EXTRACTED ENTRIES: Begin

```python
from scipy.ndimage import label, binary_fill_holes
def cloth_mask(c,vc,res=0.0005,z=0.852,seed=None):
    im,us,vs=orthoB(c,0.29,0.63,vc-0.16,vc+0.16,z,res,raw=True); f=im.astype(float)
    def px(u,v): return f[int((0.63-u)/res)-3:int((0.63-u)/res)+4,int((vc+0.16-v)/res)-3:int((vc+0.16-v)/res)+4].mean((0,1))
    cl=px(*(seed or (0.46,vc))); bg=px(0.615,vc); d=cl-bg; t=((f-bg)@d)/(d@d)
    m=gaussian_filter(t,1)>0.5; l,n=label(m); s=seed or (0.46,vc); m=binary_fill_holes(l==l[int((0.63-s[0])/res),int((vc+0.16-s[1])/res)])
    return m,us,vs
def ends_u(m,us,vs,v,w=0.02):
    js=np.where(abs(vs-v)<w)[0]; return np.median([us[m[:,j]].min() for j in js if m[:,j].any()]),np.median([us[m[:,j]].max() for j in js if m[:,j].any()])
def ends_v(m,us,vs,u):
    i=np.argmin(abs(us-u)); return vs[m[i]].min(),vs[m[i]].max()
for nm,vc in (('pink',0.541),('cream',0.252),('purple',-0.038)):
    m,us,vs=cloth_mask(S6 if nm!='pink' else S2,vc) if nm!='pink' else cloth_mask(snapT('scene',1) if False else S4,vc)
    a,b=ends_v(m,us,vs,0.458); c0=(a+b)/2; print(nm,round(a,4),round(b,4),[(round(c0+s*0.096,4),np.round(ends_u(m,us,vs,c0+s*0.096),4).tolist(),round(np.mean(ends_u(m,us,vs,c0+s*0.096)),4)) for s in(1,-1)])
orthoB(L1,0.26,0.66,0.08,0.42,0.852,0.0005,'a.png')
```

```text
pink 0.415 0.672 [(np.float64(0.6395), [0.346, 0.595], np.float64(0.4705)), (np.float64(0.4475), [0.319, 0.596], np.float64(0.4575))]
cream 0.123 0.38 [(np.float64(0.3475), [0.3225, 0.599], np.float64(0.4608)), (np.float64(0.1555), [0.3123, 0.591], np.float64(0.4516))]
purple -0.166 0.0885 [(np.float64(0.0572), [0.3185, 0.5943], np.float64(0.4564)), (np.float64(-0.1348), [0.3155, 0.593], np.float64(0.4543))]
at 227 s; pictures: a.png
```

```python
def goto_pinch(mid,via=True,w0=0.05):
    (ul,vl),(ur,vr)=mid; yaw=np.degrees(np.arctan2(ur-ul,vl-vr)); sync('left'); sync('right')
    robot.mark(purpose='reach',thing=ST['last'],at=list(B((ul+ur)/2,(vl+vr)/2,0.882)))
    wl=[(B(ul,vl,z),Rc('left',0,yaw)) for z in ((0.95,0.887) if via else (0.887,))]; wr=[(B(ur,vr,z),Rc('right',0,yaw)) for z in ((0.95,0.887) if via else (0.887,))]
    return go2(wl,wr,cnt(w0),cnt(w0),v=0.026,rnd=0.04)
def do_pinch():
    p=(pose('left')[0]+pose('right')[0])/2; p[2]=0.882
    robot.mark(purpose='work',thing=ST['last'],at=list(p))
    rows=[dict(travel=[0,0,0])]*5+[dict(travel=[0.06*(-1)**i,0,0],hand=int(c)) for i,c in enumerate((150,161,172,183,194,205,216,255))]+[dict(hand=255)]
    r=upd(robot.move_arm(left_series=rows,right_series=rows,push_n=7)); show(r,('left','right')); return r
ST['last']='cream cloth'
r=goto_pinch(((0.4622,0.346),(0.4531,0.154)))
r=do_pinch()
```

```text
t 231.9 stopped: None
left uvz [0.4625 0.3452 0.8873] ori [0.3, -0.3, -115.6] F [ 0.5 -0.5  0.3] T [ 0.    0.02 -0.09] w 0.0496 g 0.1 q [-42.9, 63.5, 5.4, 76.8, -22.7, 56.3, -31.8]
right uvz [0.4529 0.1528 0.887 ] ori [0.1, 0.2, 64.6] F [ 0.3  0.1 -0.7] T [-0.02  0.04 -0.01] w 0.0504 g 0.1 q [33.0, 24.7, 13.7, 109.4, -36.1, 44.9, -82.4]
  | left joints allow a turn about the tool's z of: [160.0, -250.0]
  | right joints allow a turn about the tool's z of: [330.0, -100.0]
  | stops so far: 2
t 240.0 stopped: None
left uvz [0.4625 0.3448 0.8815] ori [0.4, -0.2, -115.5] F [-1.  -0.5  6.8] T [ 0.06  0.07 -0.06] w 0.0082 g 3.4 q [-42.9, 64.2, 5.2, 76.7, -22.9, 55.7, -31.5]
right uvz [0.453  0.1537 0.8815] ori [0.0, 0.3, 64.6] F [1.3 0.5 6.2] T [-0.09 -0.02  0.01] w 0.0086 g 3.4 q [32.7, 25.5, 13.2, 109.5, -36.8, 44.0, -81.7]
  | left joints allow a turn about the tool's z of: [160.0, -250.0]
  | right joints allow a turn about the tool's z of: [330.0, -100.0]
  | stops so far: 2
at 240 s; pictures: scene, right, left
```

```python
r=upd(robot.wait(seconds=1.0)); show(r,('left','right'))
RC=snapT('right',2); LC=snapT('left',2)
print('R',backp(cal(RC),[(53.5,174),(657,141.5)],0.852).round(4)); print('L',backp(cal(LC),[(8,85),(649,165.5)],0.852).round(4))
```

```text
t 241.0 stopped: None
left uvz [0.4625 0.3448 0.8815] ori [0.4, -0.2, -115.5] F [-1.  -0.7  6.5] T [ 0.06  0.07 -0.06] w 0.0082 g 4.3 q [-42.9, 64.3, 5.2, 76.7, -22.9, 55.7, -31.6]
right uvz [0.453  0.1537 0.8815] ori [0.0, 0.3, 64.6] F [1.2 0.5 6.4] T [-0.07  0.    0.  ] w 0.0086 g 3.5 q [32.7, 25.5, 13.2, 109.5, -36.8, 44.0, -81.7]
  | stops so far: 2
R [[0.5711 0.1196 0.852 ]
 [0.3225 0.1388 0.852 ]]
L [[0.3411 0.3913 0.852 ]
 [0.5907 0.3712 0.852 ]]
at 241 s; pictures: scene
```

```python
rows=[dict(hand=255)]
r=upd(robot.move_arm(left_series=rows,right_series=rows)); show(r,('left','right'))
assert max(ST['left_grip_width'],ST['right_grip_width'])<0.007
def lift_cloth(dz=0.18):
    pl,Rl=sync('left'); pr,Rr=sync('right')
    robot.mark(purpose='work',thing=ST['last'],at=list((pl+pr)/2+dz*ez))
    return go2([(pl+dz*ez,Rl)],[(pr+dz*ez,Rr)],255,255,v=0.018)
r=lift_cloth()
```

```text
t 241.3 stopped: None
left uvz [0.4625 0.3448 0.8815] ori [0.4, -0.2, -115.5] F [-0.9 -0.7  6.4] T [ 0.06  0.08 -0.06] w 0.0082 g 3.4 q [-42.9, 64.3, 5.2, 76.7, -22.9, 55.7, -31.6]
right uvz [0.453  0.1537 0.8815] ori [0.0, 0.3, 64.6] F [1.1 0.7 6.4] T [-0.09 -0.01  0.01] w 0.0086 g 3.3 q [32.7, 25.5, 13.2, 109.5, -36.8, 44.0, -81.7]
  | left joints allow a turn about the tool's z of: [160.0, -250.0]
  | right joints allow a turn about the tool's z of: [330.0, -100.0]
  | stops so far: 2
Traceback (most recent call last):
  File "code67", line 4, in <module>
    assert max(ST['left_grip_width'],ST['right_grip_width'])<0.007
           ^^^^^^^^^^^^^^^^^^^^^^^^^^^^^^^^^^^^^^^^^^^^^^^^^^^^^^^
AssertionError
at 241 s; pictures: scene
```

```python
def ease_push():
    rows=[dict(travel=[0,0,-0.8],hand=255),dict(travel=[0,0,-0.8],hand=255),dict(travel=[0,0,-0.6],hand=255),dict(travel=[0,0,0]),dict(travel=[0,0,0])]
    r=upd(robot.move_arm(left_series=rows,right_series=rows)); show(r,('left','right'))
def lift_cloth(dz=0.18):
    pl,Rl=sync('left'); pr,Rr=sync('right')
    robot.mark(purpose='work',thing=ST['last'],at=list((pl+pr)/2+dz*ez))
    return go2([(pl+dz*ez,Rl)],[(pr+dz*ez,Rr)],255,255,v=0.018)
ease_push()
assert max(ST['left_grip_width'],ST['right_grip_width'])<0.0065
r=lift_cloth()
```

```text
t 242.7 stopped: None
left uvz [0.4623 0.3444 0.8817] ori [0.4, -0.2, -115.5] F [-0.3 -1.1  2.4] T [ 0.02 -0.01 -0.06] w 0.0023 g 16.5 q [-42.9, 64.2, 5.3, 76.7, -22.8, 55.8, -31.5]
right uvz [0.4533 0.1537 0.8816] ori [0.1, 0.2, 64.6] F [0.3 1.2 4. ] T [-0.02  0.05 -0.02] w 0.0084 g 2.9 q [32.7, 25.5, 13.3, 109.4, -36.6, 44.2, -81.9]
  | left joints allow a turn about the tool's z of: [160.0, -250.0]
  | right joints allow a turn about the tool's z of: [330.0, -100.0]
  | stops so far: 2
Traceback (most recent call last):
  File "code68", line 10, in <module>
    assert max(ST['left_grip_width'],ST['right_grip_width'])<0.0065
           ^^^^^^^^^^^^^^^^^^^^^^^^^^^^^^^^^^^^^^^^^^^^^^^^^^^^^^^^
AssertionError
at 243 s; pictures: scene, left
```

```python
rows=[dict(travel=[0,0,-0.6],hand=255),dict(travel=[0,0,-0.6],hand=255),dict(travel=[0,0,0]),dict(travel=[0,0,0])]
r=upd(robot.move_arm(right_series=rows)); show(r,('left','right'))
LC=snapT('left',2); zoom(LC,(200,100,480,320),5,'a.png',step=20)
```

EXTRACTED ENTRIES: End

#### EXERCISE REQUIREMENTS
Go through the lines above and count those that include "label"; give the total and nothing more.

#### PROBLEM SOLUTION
2